The Biggest Revelations From The Price Of Glee Docuseries
Carin Baer/Fox-Tv/Kobal/Shutterstock

Culture

The Biggest Revelations From The Price Of Glee Docuseries

Despite the glamour of Glee, the show will never be able to escape its tragedies.

When it premiered in 2009, Glee was everything: a new kind of network TV show, a moment of unprecedented representation for LGBTQ characters, a place where a capella arrangements of Madonna songs on Primetime TV could thrive. It was a cultural touchstone of the mid-aughts. And as a weird high school drama kid, seeing a motley crew of expressive outcasts burst into Amy Winehouse songs was peak culture. But as Glee went on, tragedy followed. Now, a new Disovery+ docuseries, The Price of Glee, tries to make sense of the darkness.

Cory Monteith died in 2013 after accidentally overdosing in a Canada hotel room. In 2015, Marc Salling was charged with child pornography and died by suicide in 2018. And in 2020, Naya Rivera was reported missing after taking her son out boating on a lake; her body was recovered days later. Despite the shininess of Glee, the show can’t escape its dark underbelly of tragedies even years later. Notably, Ryan Murphy and the main cast are not involved in the docuseries, but it does include archival footage and interviews with cast and crew members, as well as the friends and family of those lost, who share their experiences, leading to some new revelations about the show and its tragic aftermath.

Read on for some of the revelations we learned from The Price of Glee, which is streaming on Discovery+ now.

Everyone thought Cory Monteith and Lea Michele were a weird couple

Everyone in the Glee cast hooked up with each other, as the documentary unsurprisingly revealed. This, of course, included Monteith and Michele, who started dating even before the pilot aired, much to the surprise of the cast and crew.

"I did not understand the two of them together," executive assistant Garrett Greer said, later calling Michele a “narcissist.” “I had friends who lived in New York and grew up with Lea, so I was very aware of her reputation. She had a rep for being a little bit difficult.”

“I think a lot of Cory’s confusion had a lot to do with his relationship with Lea Michelle,” said hair department head Dugg Kirkpatrick. “I don’t know that she was a friend.” And set decorator Barbara Munch echoed similar sentiments: "I found that interesting that they ended up together. I was really very surprised."

Marc Salling lied about his age during casting

Salling was 26 when he auditioned for Glee, but told everyone he was 19. It’s one of the many revelations about Salling that is eerie in the wake of his child pornography charges and subsequent suicide. Munch also described Salling as "a bit off,” in the docuseries.

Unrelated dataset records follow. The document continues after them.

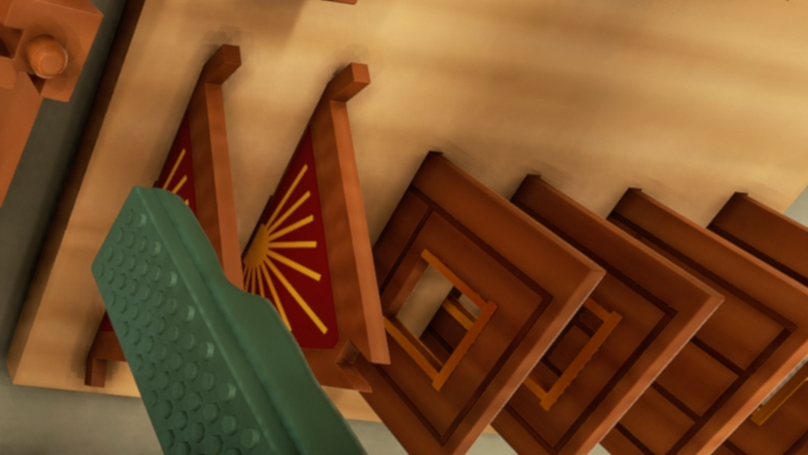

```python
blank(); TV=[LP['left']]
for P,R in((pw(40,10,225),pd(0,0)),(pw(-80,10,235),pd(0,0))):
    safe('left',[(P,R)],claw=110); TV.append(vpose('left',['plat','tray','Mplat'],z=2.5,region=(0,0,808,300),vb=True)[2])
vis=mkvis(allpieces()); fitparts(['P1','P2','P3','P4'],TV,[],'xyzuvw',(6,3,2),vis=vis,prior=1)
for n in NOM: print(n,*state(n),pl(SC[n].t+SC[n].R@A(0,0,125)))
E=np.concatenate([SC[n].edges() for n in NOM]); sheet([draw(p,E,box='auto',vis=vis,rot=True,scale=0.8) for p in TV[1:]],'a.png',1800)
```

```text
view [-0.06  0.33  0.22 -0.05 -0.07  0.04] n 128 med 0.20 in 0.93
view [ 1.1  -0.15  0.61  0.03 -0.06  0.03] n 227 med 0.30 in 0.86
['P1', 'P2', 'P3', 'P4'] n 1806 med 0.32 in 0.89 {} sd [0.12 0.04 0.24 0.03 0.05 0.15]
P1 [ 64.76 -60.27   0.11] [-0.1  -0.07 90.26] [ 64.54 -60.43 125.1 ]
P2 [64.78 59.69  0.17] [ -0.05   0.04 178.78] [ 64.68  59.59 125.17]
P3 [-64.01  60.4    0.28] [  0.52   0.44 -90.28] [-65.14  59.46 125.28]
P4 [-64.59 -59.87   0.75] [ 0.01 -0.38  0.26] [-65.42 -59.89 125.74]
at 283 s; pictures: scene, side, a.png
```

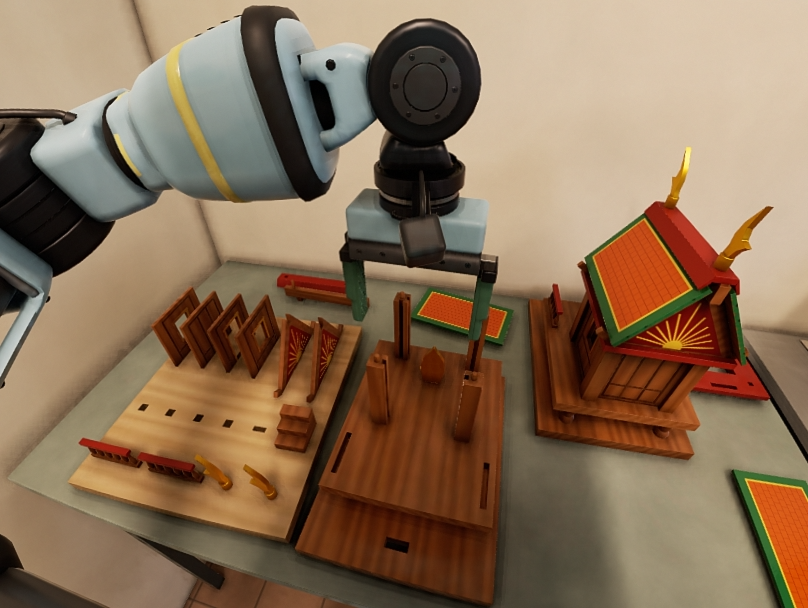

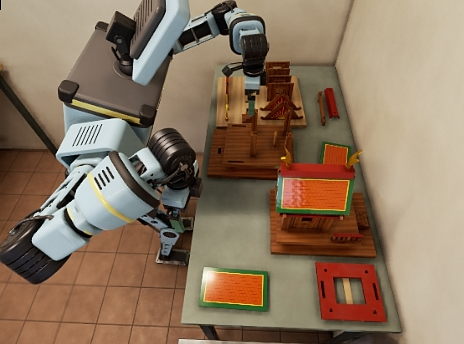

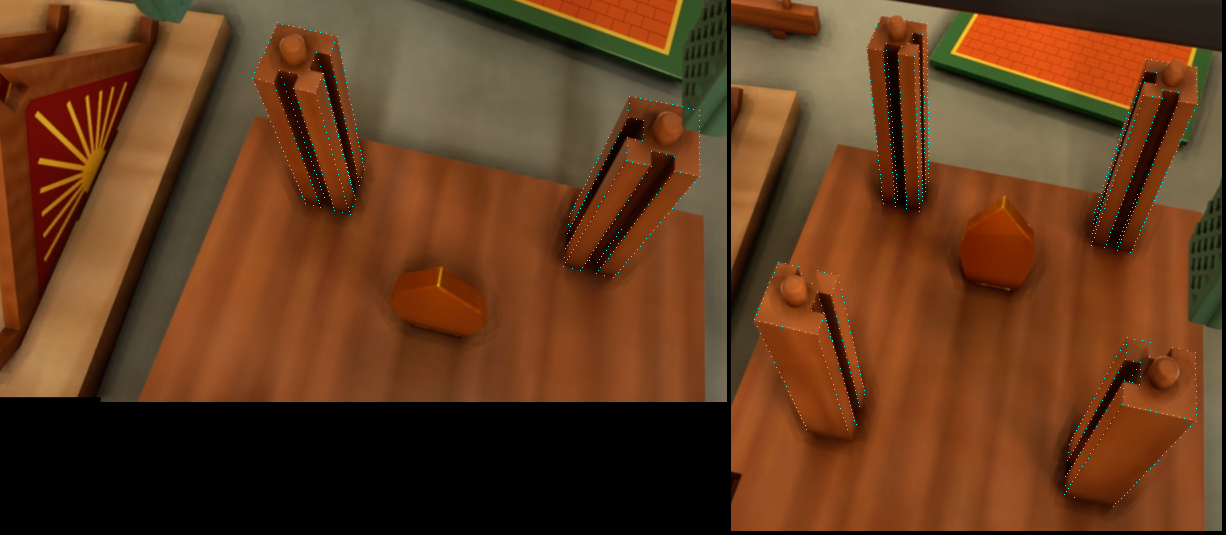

"He wasn't just a regular young man. He had some issues going on," she said. "It seemed obvious, but it was really none of my business what they were."

Cory Monteith predicted he would die young

Much of the documentary focuses on the rise and fall of Monteith, who started using drugs and alcohol when he was 13, eventually going to rehab when he was 19 in 2001. He relapsed during his time on Glee and went to rehab just months before his death.

“I remember him telling me once, ‘I thought I was gonna die young,'” his former roommate Justin Neill recalled. “Like 18 or something like that.”

Neill recalled Monteith struggling immensely with his level of fame. "He just got to the point where he just hated fame, 'I'm just so tired, I want to rest for a bit. I'm sick of singing of these songs,'" he said. "I remember him specifically saying, 'I wouldn't wish fame on my worst enemy.'"

Monteith allegedly relapsed after a cast member told him to drink at a party

Hair department head Dugg Kirkpatrick shared a story that still haunts him. Before his death, he says Monteith came in for a haircut while he was drunk. Monteith shared that he was at a party and wanted to drink but knew he shouldn’t. He was told by a cast member that if he wanted to have a drink, he should, and that the cast member would be there for him; Monteith relapsed. Kirkpatrick did not share who the cast member was.

There were many crew deaths — including three suicides

The Price of Glee frequently mentions the grueling work schedules everyone was subjected to — creating a pressure cooker of an environment that led to extreme burnout. Along with the high-profile deaths of cast members, there were also several deaths in the crew, some of which could be tied to being overworked.

The second team lead and background wrangler Jim Fuller and a man named Paul in the prop department both died at young ages from heart attacks. Mark Watson, a stand-in for Matthew Morrison, died in a car fire, and production assistant Nancy Motes died by suicide. Two other crew members also committed suicide after the show's end.

Lea Michele was instrumental in the decision to keep the show going after Monteith’s death

Ryan Murphy reportedly gave Michele the option to take a hiatus or stop the show after Monteith’s death. She said she wanted to go back to work.

"It was only a couple of weeks. All of the actors just had to pull themselves together and get back to work," Naya Rivera's stand-in Jodi Tanaka said. "Everyone was just kind of forced to."

"It probably would've been better to just, you know, end the show," actor Stephen Kramer Glickman said. "But there's no possible way they were going to do that. The show was like a giant, massive money machine."